There’s also a short list of really hard questions that I
don’t like to think about. These questions are primarily focused on who I am,
and I am afraid that if I answer them I’ll be forced to make big changes that I
won’t enjoy. Also, I am afraid that I
might not be able to answer some of these questions, and the lack of an answer
would be worse than a life-changing answer. The questions are mental acid, so I
keep them quarantined in the back of my mind. I try to keep myself distracted
so that I won’t have the time to deal with them. Sometimes, when it’s late and
I feel a little guilty, depressed, and in need of a change, I might reach deep,
pull out one of the questions, and then spend a few minutes lightly contemplating
it. I usually have a sketch pad or a notebook to doodle on while I think about
these questions; it seems to help me put my thoughts in order.
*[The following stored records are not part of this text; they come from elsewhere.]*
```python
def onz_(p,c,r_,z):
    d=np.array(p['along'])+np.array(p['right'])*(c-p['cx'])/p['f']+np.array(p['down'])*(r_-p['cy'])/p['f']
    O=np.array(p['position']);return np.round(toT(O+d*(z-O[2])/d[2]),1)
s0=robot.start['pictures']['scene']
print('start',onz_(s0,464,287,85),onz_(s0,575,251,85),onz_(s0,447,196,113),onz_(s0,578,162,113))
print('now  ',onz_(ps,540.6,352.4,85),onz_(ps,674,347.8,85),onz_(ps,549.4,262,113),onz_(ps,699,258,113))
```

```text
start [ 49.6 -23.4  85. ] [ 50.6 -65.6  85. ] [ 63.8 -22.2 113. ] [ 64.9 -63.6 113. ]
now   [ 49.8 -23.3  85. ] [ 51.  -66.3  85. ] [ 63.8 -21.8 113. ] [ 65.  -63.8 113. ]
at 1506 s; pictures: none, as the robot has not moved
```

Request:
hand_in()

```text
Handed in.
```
Over this break from teaching I’ve been filled with a
desire to change, to reinvent myself. I think if I am able to deal with these
questions I’ll be a different person. I’m a writer at heart, and I think I’m
going to type out most of what I think rather than write and doodle.
In
the past two weeks all of the questions I have locked away have been brought up
in one-on-one conversations (face-to-face, over Skype, through email, and on
the phone) with friends, fellow teachers and family. I know that other people
are struggling with these questions as well. Most of these questions are
personal, (and I guarantee that my answers will be personal) but three years of
teaching in China
has managed to completely remove my sense of shame and privacy. Now that I have explained what I am going to do, it’s
time for the disclaimer. With one or two exceptions, this blog has been about
sharing “China
war stories” with my friends and family back home. Now, it’ll still be about
that, but I’ll be adding the occasional personal growth post. Before I tried to
keep this blog like marshmallow fluff, but I’m going to forgo that rule
starting now. It could get messy and dark and depressing in here; please don’t
freak out. I’ll post the first Q&A tomorrow.